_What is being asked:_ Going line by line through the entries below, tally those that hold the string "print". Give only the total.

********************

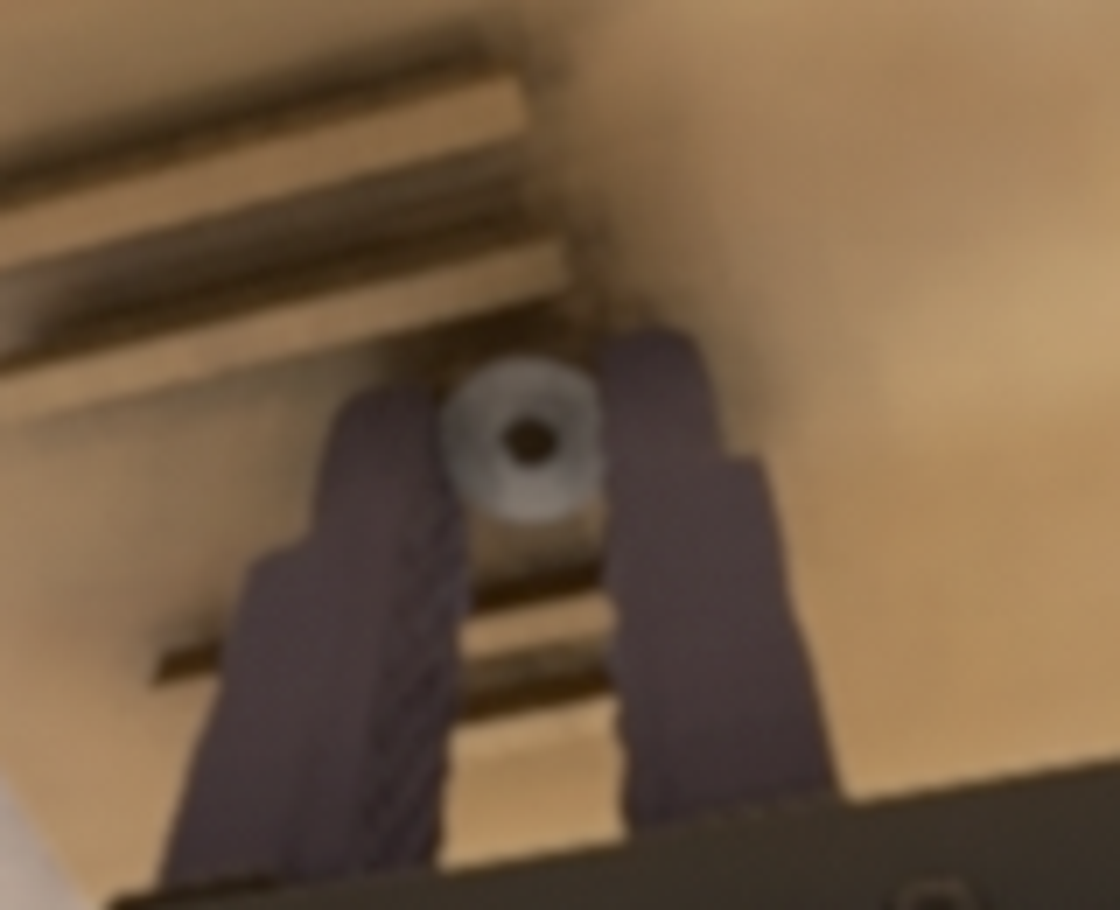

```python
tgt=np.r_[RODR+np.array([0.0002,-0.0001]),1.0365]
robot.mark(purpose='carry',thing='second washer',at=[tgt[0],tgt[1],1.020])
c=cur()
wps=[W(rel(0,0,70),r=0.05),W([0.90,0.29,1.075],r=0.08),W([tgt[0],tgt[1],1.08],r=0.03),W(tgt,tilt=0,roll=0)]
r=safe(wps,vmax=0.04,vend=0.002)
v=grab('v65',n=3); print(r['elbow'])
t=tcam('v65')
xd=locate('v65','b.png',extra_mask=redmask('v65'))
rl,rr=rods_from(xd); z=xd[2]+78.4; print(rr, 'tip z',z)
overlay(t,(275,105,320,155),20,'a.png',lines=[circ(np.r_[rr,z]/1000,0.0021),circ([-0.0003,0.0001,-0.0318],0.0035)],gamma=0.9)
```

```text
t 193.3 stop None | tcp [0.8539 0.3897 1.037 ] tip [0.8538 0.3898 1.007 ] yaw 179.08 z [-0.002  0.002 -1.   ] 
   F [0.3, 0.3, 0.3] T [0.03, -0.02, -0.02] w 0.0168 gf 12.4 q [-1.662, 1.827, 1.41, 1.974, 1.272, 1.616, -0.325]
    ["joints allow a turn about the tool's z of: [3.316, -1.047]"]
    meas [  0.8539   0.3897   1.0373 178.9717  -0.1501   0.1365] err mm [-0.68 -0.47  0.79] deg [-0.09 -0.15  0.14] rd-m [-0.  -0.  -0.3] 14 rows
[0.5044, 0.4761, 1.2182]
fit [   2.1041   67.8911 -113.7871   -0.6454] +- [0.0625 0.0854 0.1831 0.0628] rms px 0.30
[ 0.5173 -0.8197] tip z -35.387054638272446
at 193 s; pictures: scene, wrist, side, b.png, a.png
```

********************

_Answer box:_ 2